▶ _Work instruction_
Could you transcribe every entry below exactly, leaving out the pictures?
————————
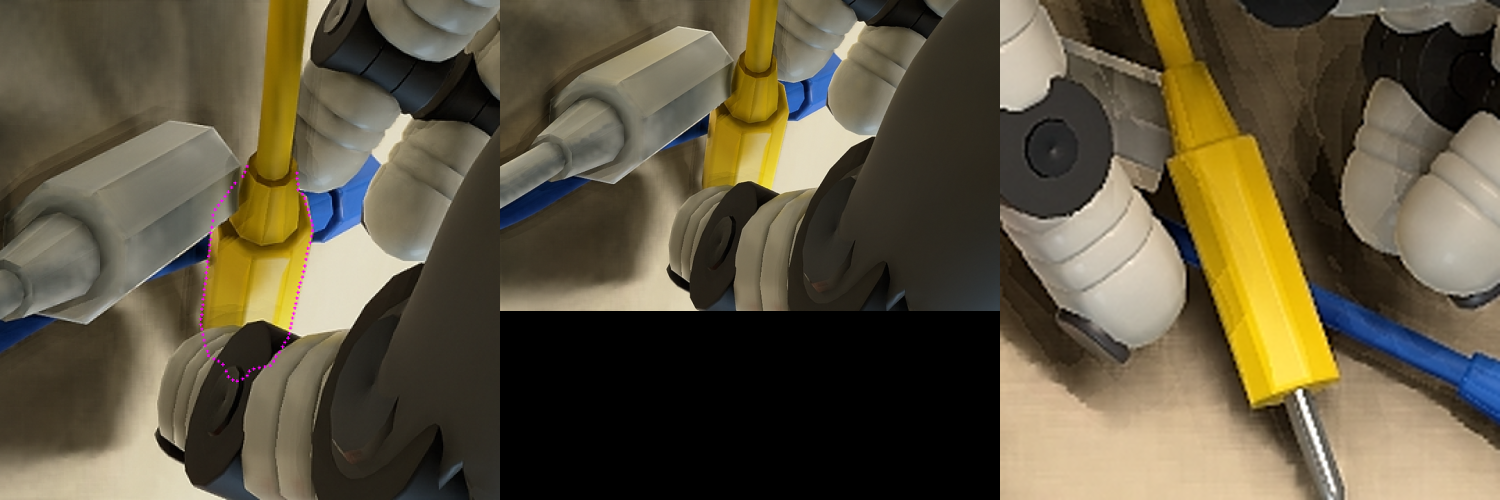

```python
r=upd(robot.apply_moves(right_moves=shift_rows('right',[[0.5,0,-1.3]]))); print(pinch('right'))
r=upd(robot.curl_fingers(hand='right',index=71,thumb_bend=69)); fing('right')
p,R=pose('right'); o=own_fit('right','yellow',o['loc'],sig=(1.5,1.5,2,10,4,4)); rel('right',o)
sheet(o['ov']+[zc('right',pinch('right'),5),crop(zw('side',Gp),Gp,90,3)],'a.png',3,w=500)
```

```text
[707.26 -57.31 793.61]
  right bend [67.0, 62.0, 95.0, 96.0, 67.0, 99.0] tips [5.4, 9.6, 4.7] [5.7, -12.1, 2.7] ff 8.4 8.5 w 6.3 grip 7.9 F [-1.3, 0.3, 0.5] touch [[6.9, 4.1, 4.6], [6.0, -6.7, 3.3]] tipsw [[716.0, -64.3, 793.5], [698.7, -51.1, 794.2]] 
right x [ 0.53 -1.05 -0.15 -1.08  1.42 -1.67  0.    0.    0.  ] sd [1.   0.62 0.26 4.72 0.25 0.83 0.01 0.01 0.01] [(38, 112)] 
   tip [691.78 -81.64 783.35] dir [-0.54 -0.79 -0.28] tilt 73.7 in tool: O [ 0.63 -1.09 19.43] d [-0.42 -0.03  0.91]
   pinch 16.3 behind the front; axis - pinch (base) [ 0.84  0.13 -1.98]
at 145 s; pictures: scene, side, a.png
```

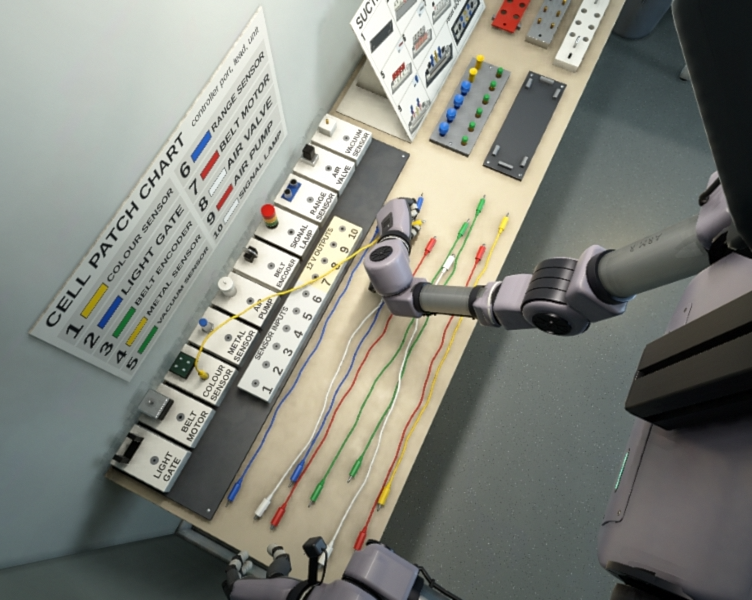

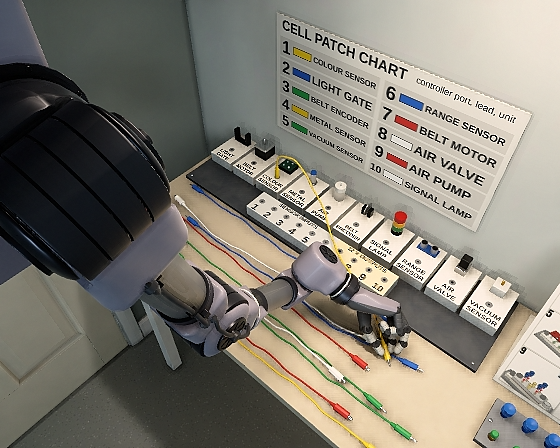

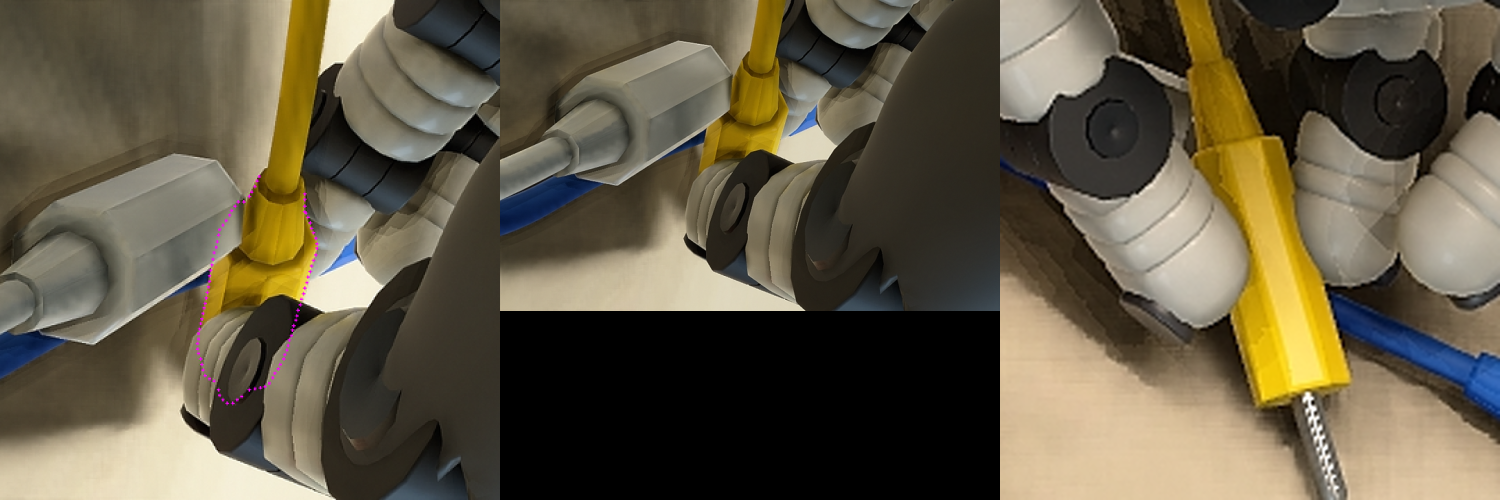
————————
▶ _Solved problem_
```python
r=upd(robot.apply_moves(right_moves=shift_rows('right',[[0.5,0,-1.3]]))); print(pinch('right'))
r=upd(robot.curl_fingers(hand='right',index=71,thumb_bend=69)); fing('right')
p,R=pose('right'); o=own_fit('right','yellow',o['loc'],sig=(1.5,1.5,2,10,4,4)); rel('right',o)
sheet(o['ov']+[zc('right',pinch('right'),5),crop(zw('side',Gp),Gp,90,3)],'a.png',3,w=500)
```

```text
[707.26 -57.31 793.61]
  right bend [67.0, 62.0, 95.0, 96.0, 67.0, 99.0] tips [5.4, 9.6, 4.7] [5.7, -12.1, 2.7] ff 8.4 8.5 w 6.3 grip 7.9 F [-1.3, 0.3, 0.5] touch [[6.9, 4.1, 4.6], [6.0, -6.7, 3.3]] tipsw [[716.0, -64.3, 793.5], [698.7, -51.1, 794.2]] 
right x [ 0.53 -1.05 -0.15 -1.08  1.42 -1.67  0.    0.    0.  ] sd [1.   0.62 0.26 4.72 0.25 0.83 0.01 0.01 0.01] [(38, 112)] 
   tip [691.78 -81.64 783.35] dir [-0.54 -0.79 -0.28] tilt 73.7 in tool: O [ 0.63 -1.09 19.43] d [-0.42 -0.03  0.91]
   pinch 16.3 behind the front; axis - pinch (base) [ 0.84  0.13 -1.98]
at 145 s; pictures: scene, side, a.png
```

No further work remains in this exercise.